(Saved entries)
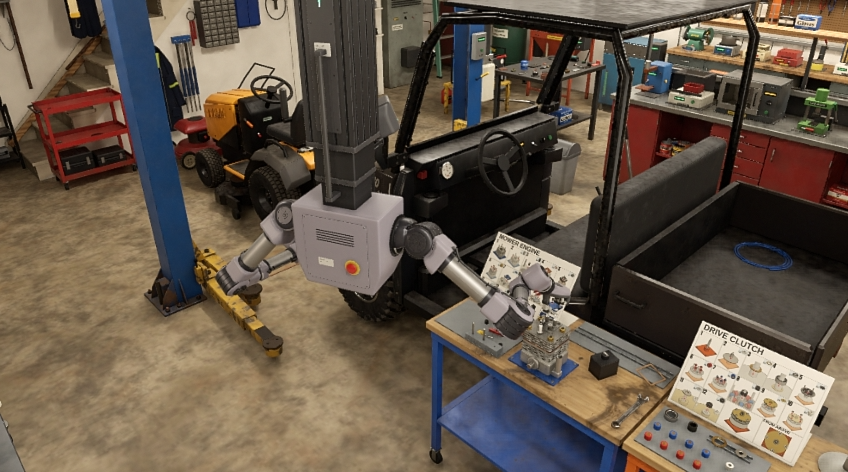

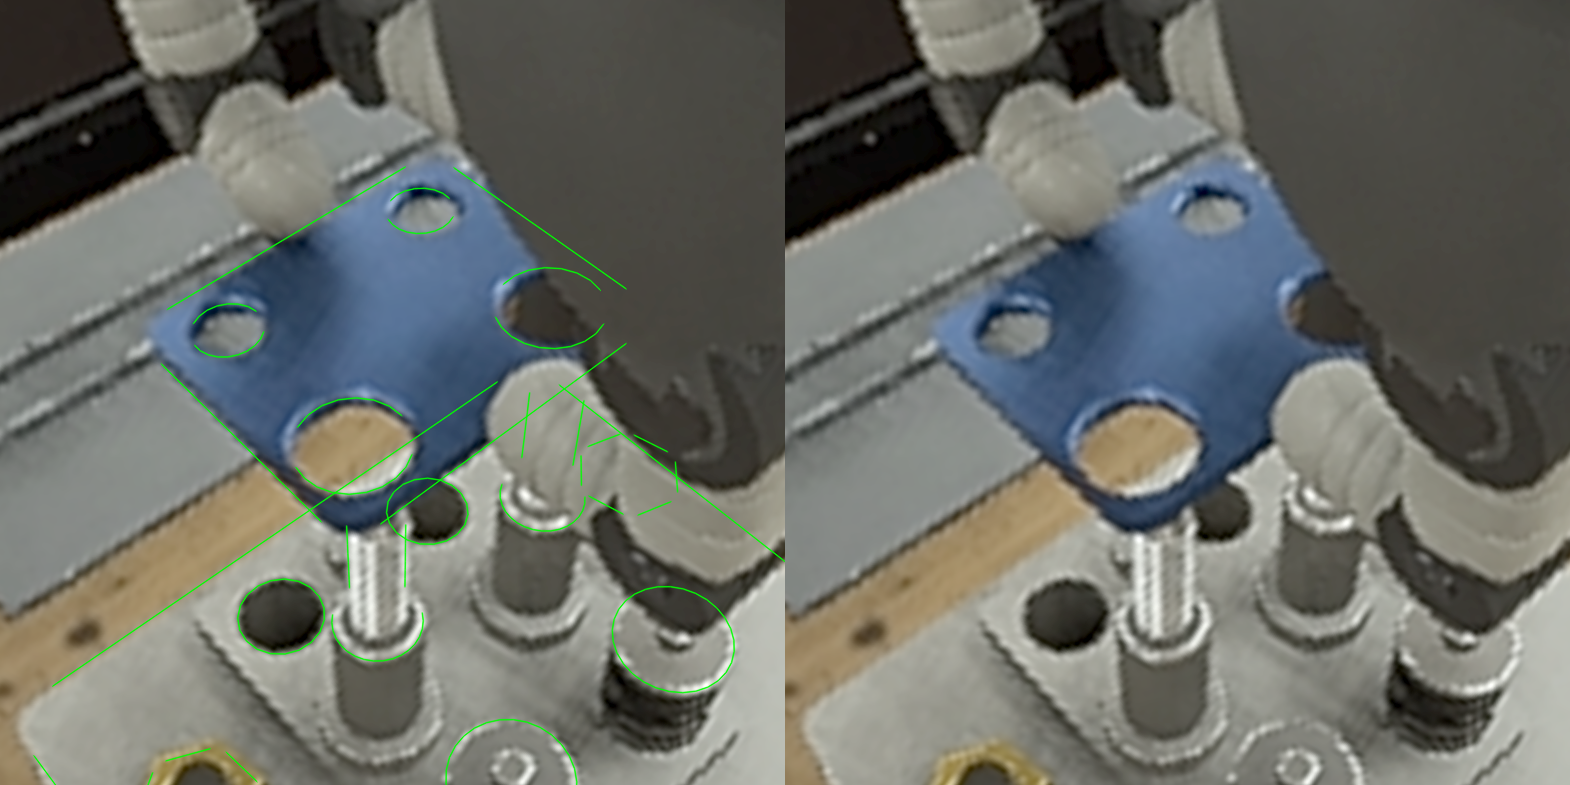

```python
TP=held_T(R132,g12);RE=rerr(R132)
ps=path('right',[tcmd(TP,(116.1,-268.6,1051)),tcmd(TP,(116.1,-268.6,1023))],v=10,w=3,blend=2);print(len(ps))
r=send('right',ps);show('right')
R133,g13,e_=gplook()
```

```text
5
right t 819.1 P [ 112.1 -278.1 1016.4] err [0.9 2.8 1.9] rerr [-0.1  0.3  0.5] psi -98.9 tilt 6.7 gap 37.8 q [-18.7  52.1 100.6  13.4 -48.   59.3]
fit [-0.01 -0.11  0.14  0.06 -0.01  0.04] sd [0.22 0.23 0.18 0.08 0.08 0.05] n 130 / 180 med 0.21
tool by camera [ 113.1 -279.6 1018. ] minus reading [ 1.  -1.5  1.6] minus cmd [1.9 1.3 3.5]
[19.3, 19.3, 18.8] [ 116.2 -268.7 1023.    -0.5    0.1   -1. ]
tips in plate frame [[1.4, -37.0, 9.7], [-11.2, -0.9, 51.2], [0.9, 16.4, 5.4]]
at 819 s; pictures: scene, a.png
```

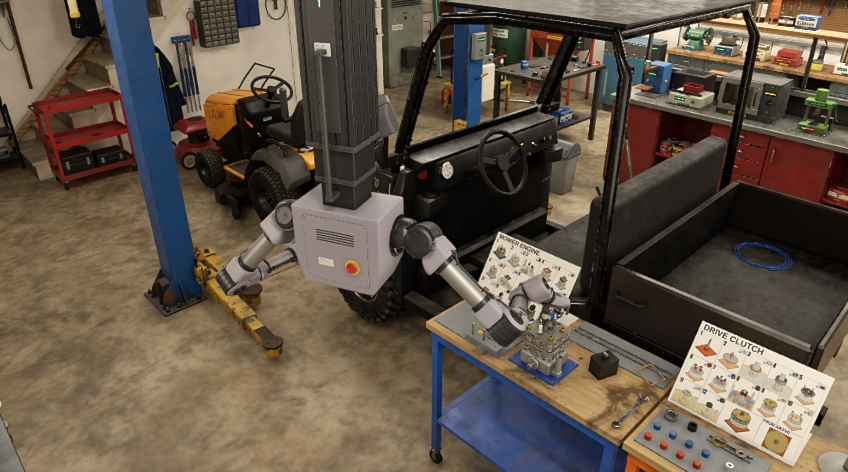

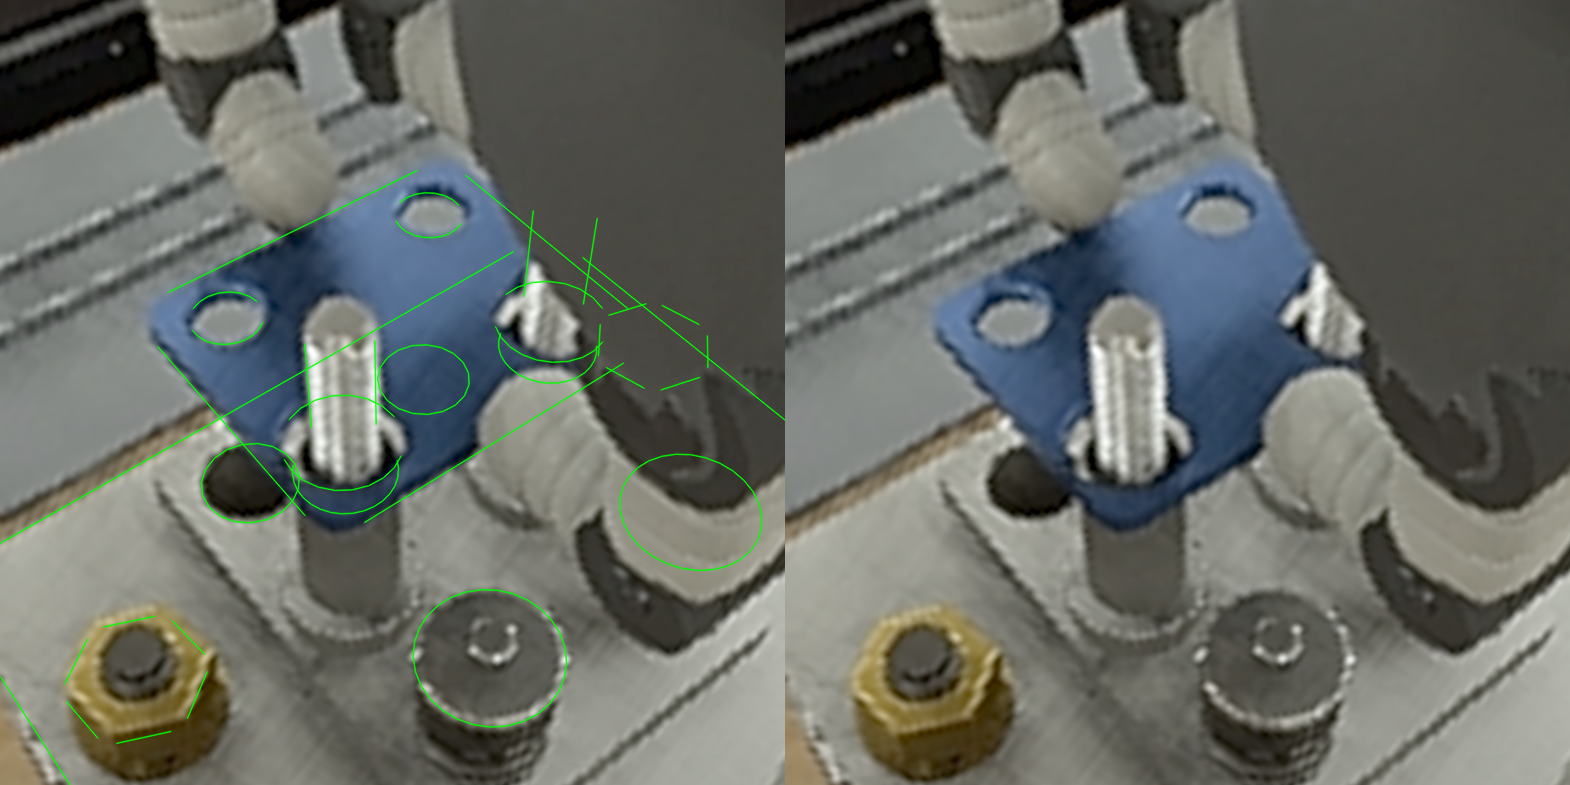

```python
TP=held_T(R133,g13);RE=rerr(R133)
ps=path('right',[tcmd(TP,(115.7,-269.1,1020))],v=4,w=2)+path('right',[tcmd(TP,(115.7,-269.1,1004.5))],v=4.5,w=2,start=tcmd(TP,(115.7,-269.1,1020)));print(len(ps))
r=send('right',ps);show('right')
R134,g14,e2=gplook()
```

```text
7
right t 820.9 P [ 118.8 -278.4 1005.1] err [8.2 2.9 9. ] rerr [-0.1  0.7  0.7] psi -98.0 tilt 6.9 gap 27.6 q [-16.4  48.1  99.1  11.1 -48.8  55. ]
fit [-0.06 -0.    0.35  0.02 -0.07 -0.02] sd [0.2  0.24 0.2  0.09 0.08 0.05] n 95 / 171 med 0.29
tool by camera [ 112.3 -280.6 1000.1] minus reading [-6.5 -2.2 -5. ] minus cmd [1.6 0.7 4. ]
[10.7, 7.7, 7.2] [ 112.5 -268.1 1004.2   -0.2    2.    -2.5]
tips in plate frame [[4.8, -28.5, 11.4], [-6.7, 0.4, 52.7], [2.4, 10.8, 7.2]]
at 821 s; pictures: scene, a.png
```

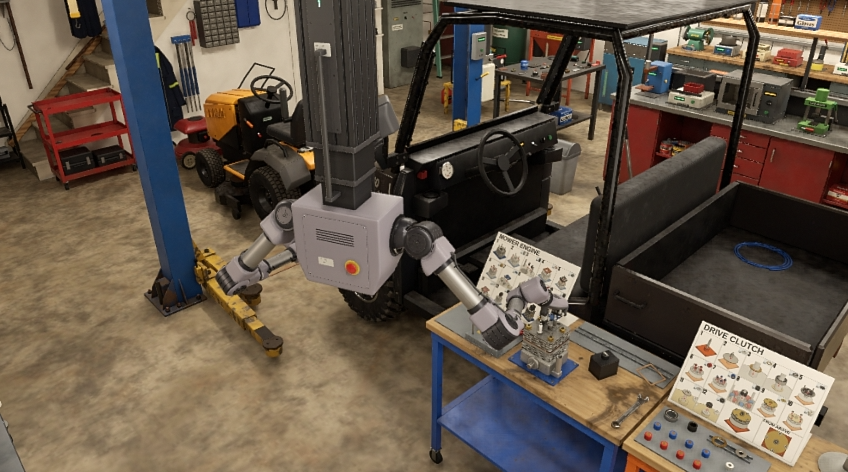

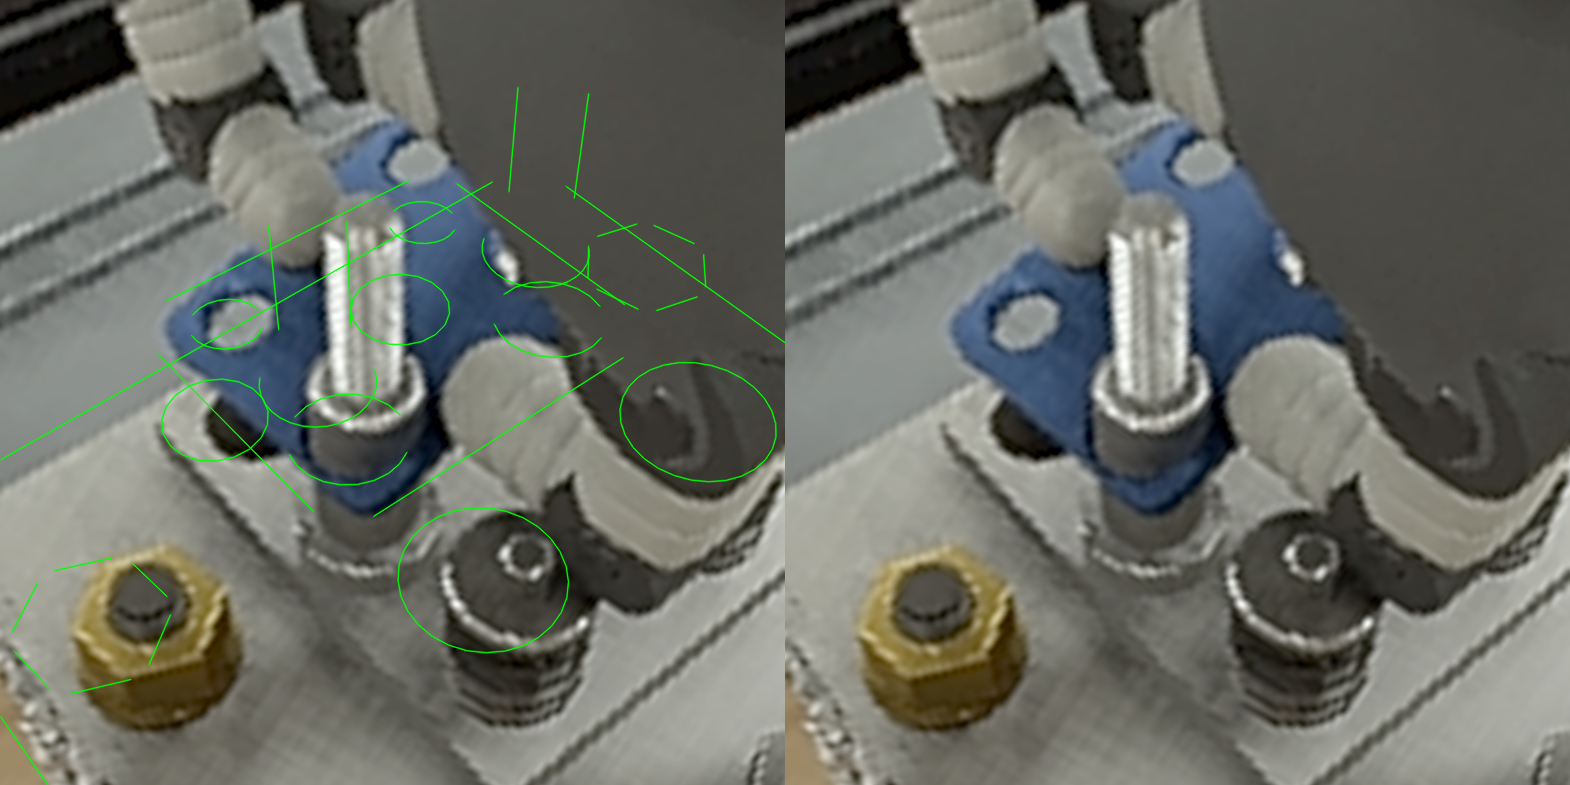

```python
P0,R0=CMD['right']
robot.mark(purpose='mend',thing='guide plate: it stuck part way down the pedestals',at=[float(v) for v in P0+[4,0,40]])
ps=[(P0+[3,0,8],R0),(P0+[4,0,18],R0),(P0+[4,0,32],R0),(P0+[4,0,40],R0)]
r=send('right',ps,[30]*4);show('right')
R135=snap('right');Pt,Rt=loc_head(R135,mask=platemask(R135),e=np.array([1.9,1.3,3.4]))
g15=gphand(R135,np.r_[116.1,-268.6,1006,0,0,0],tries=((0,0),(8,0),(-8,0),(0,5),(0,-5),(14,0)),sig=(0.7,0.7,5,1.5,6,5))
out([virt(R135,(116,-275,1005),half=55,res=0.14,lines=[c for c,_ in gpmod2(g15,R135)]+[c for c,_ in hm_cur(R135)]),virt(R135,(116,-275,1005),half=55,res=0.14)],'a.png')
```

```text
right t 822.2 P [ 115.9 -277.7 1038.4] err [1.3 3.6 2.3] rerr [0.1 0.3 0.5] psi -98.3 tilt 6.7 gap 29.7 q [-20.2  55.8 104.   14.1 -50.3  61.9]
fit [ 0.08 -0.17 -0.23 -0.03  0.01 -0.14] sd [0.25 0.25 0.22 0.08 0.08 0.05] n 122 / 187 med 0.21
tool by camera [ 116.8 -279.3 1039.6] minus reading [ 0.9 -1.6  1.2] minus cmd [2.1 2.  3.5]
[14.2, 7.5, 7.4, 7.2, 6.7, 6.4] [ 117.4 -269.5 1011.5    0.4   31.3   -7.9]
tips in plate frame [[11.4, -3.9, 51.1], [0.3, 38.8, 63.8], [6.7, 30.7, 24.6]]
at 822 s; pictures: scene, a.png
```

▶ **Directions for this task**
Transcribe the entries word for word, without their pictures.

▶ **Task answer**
```python
TP=held_T(R132,g12);RE=rerr(R132)
ps=path('right',[tcmd(TP,(116.1,-268.6,1051)),tcmd(TP,(116.1,-268.6,1023))],v=10,w=3,blend=2);print(len(ps))
r=send('right',ps);show('right')
R133,g13,e_=gplook()
```

```text
5
right t 819.1 P [ 112.1 -278.1 1016.4] err [0.9 2.8 1.9] rerr [-0.1  0.3  0.5] psi -98.9 tilt 6.7 gap 37.8 q [-18.7  52.1 100.6  13.4 -48.   59.3]
fit [-0.01 -0.11  0.14  0.06 -0.01  0.04] sd [0.22 0.23 0.18 0.08 0.08 0.05] n 130 / 180 med 0.21
tool by camera [ 113.1 -279.6 1018. ] minus reading [ 1.  -1.5  1.6] minus cmd [1.9 1.3 3.5]
[19.3, 19.3, 18.8] [ 116.2 -268.7 1023.    -0.5    0.1   -1. ]
tips in plate frame [[1.4, -37.0, 9.7], [-11.2, -0.9, 51.2], [0.9, 16.4, 5.4]]
at 819 s; pictures: scene, a.png
```



```python
TP=held_T(R133,g13);RE=rerr(R133)
ps=path('right',[tcmd(TP,(115.7,-269.1,1020))],v=4,w=2)+path('right',[tcmd(TP,(115.7,-269.1,1004.5))],v=4.5,w=2,start=tcmd(TP,(115.7,-269.1,1020)));print(len(ps))
r=send('right',ps);show('right')
R134,g14,e2=gplook()
```

```text
7
right t 820.9 P [ 118.8 -278.4 1005.1] err [8.2 2.9 9. ] rerr [-0.1  0.7  0.7] psi -98.0 tilt 6.9 gap 27.6 q [-16.4  48.1  99.1  11.1 -48.8  55. ]
fit [-0.06 -0.    0.35  0.02 -0.07 -0.02] sd [0.2  0.24 0.2  0.09 0.08 0.05] n 95 / 171 med 0.29
tool by camera [ 112.3 -280.6 1000.1] minus reading [-6.5 -2.2 -5. ] minus cmd [1.6 0.7 4. ]
[10.7, 7.7, 7.2] [ 112.5 -268.1 1004.2   -0.2    2.    -2.5]
tips in plate frame [[4.8, -28.5, 11.4], [-6.7, 0.4, 52.7], [2.4, 10.8, 7.2]]
at 821 s; pictures: scene, a.png
```



```python
P0,R0=CMD['right']
robot.mark(purpose='mend',thing='guide plate: it stuck part way down the pedestals',at=[float(v) for v in P0+[4,0,40]])
ps=[(P0+[3,0,8],R0),(P0+[4,0,18],R0),(P0+[4,0,32],R0),(P0+[4,0,40],R0)]
r=send('right',ps,[30]*4);show('right')
R135=snap('right');Pt,Rt=loc_head(R135,mask=platemask(R135),e=np.array([1.9,1.3,3.4]))
g15=gphand(R135,np.r_[116.1,-268.6,1006,0,0,0],tries=((0,0),(8,0),(-8,0),(0,5),(0,-5),(14,0)),sig=(0.7,0.7,5,1.5,6,5))
out([virt(R135,(116,-275,1005),half=55,res=0.14,lines=[c for c,_ in gpmod2(g15,R135)]+[c for c,_ in hm_cur(R135)]),virt(R135,(116,-275,1005),half=55,res=0.14)],'a.png')
```

```text
right t 822.2 P [ 115.9 -277.7 1038.4] err [1.3 3.6 2.3] rerr [0.1 0.3 0.5] psi -98.3 tilt 6.7 gap 29.7 q [-20.2  55.8 104.   14.1 -50.3  61.9]
fit [ 0.08 -0.17 -0.23 -0.03  0.01 -0.14] sd [0.25 0.25 0.22 0.08 0.08 0.05] n 122 / 187 med 0.21
tool by camera [ 116.8 -279.3 1039.6] minus reading [ 0.9 -1.6  1.2] minus cmd [2.1 2.  3.5]
[14.2, 7.5, 7.4, 7.2, 6.7, 6.4] [ 117.4 -269.5 1011.5    0.4   31.3   -7.9]
tips in plate frame [[11.4, -3.9, 51.1], [0.3, 38.8, 63.8], [6.7, 30.7, 24.6]]
at 822 s; pictures: scene, a.png
```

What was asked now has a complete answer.